La deuxième partie entre plus dans le vif du sujet, avec « quelques aperçus de la vie des réfugiés du camp de Dheisheh, dans la zone autonome de Bethléem ».Tableaux “expressionnistes” d’un peintre palestinien; évocation des couvre-feux interdisant aux Palestiniens de sortir de leurs maisons, et des différentes privations liées aux fameux “ordres militaires” israéliens.
Avec Palestine Palestine, documentaire serein, pictural, posé, Dubosc est loin de mettre de l’huile sur le feu. Relativement peu d’images violentes, guerrières (sauf une, assez crue), pas d’hystérie. Le film convainc par son détachement, par ses aperçus du quotidien des Palestiniens de base (ramasser les ordures, passer un check-point pour emmener sa femme chez le docteur, jouer au foot dans la poussière, prier, soigner les blessés, enterrer les morts).

Vincent Ostria

Article original: politis, mar 21, 2002

L’inacceptation

« La Lucarne », c’est le nom de cette collection documentaire d’ARTE, diffusée à la nuit noire, qui fait la part belle aux écritures singulières, rétives aux standards.
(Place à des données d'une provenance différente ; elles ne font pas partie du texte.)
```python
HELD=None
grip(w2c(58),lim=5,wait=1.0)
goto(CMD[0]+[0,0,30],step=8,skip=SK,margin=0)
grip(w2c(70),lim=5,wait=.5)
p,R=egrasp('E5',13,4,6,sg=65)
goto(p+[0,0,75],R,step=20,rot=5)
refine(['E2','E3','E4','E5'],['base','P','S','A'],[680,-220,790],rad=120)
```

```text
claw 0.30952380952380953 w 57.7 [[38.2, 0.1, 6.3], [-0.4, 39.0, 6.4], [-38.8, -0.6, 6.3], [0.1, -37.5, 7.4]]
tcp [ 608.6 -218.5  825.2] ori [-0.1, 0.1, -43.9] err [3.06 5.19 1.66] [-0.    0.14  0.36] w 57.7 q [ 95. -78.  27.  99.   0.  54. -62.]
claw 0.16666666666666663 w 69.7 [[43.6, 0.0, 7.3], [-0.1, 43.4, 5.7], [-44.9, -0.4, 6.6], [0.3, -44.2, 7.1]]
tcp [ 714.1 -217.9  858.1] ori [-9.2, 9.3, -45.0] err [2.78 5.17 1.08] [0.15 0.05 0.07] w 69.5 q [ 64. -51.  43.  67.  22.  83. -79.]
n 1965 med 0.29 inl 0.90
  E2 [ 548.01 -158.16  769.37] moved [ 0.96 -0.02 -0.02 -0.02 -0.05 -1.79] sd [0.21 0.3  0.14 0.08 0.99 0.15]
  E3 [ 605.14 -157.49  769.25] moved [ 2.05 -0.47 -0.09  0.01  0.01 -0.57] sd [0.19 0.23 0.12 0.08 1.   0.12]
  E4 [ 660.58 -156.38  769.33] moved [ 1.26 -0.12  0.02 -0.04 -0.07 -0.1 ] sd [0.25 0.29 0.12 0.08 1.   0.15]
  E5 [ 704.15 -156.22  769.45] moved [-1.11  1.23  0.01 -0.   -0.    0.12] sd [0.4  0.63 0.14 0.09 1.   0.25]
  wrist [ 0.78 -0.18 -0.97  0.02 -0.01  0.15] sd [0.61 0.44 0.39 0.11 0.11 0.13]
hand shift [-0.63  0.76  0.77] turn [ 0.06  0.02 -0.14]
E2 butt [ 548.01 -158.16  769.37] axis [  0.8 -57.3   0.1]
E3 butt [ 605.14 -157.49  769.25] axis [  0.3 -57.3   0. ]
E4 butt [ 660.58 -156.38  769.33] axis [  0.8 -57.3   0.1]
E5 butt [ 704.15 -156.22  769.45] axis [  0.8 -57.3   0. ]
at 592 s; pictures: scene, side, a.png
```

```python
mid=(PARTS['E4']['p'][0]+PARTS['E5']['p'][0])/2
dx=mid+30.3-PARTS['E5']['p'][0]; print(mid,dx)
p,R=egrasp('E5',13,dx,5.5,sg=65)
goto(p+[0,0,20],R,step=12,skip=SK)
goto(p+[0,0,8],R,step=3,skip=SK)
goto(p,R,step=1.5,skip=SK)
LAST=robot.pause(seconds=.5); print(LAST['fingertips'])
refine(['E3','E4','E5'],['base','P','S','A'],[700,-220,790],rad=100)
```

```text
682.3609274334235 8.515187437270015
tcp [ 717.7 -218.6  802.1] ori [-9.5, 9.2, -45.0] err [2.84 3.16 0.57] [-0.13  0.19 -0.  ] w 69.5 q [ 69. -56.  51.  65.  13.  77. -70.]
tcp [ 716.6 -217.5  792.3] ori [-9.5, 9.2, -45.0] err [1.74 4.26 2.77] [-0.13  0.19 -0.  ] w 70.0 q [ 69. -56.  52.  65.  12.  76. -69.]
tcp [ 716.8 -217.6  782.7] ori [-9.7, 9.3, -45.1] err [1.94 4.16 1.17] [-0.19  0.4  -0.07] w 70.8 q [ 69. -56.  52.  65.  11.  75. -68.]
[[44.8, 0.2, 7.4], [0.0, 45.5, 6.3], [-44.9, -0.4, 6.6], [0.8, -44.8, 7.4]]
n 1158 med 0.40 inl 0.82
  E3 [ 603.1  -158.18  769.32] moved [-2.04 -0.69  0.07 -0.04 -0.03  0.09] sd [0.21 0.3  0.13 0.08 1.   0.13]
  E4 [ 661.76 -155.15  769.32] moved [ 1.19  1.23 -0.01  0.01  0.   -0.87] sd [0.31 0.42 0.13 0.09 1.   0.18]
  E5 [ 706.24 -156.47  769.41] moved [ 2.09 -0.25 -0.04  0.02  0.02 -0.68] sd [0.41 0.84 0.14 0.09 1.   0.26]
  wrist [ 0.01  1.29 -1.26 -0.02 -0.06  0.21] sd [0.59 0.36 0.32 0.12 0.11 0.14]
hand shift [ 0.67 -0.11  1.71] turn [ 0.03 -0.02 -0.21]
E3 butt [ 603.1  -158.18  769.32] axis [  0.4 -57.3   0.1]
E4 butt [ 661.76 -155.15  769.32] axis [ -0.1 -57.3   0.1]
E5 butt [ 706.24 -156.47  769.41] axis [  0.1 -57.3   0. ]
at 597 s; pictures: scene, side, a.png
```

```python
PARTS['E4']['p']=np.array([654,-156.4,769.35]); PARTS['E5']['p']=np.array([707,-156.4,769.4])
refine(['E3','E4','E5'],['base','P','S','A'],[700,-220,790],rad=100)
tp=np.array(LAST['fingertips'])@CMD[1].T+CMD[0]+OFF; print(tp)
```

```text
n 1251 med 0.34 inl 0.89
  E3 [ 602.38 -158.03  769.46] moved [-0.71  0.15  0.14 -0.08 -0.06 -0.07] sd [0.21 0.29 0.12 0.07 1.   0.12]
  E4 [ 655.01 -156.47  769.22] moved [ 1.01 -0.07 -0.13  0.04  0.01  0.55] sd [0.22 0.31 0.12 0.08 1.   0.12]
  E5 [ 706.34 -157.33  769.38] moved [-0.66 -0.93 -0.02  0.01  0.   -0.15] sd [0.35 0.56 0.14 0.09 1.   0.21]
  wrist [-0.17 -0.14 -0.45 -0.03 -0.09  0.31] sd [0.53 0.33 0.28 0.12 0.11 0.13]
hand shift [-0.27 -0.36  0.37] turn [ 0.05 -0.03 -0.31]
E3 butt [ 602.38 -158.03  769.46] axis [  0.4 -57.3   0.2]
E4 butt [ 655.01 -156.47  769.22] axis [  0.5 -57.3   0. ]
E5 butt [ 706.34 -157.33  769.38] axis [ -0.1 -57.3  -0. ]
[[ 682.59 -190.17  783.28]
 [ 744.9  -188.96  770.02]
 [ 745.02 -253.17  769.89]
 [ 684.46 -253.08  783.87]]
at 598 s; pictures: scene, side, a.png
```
Ses films, fleurons de la production indépendante, entendent raconter le monde de façon originale et subjective.
Celui de cette semaine, Palestine Palestine, ne fait pas exception.

Son auteur, Dominique Dubosc, a passé cinq mois dans les Territoires occupés. Ce qu’il nous livre n’est pas de l’ordre de l’explication, de l’analyse politique, c’est « l’impression qui s’est formée en lui ». Et cette impression est dominée par la notion « d’inacceptation ». L’inacceptation au quotidien, par les Palestiniens, d’un demi-siècle d’occupation, de l’injustice, des brimades. S’il n’intervient pas dans le cours du documentaire, Dominique Dubosc donne pourtant une indication au début du film, qui renvoie à cette idée. Elle concerne les 1300 ordres militaires promulgués depuis 35 ans dans les Territoires occupés. L’énumération de quelques-uns d’entre eux tourne au vertige de l’absurde : « Il est interdit de puiser de l’eau sur terre ou sous terre sans autorisation, de planter des arbres fruitiers sans autorisation, de lire certains livres, de se déplacer… »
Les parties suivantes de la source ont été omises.